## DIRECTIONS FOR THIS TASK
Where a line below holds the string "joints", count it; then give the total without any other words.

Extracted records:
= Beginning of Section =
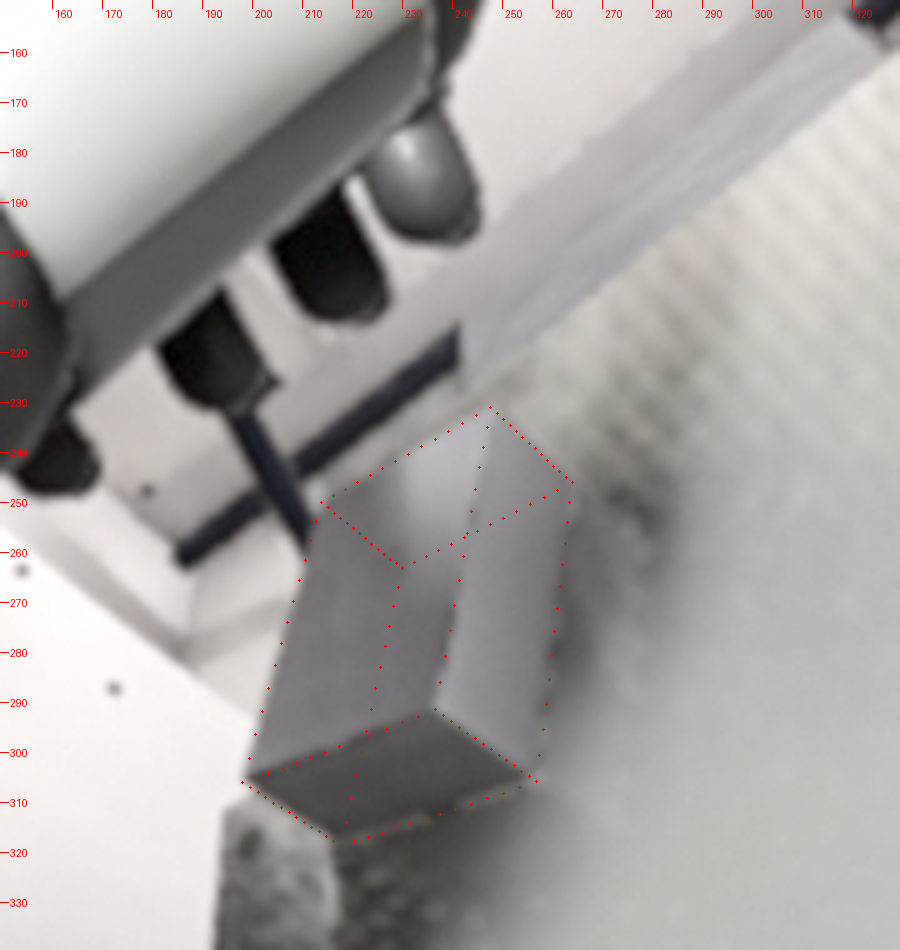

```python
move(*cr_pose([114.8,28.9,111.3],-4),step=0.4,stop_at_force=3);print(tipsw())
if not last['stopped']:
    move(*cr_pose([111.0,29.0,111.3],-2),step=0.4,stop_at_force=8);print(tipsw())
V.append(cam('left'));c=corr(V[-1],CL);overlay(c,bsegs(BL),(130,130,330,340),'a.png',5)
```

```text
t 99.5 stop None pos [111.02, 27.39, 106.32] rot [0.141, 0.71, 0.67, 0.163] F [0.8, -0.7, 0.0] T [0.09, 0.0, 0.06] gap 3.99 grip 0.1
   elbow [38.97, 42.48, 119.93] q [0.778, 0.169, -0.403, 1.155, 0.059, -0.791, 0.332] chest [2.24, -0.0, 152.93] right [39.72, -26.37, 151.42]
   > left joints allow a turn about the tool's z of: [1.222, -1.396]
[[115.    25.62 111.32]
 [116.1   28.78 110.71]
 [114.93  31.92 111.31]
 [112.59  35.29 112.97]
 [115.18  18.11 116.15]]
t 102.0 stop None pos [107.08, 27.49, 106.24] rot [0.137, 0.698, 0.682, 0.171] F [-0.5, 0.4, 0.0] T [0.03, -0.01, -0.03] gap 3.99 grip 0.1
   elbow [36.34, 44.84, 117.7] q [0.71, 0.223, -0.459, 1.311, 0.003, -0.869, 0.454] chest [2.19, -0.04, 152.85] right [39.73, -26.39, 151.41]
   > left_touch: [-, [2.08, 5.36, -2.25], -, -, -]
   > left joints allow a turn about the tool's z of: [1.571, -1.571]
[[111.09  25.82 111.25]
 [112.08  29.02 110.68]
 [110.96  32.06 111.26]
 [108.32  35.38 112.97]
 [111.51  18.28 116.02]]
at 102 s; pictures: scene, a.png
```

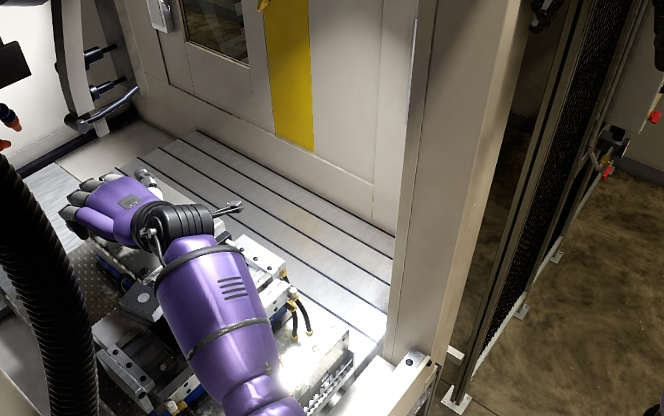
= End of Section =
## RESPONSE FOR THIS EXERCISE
2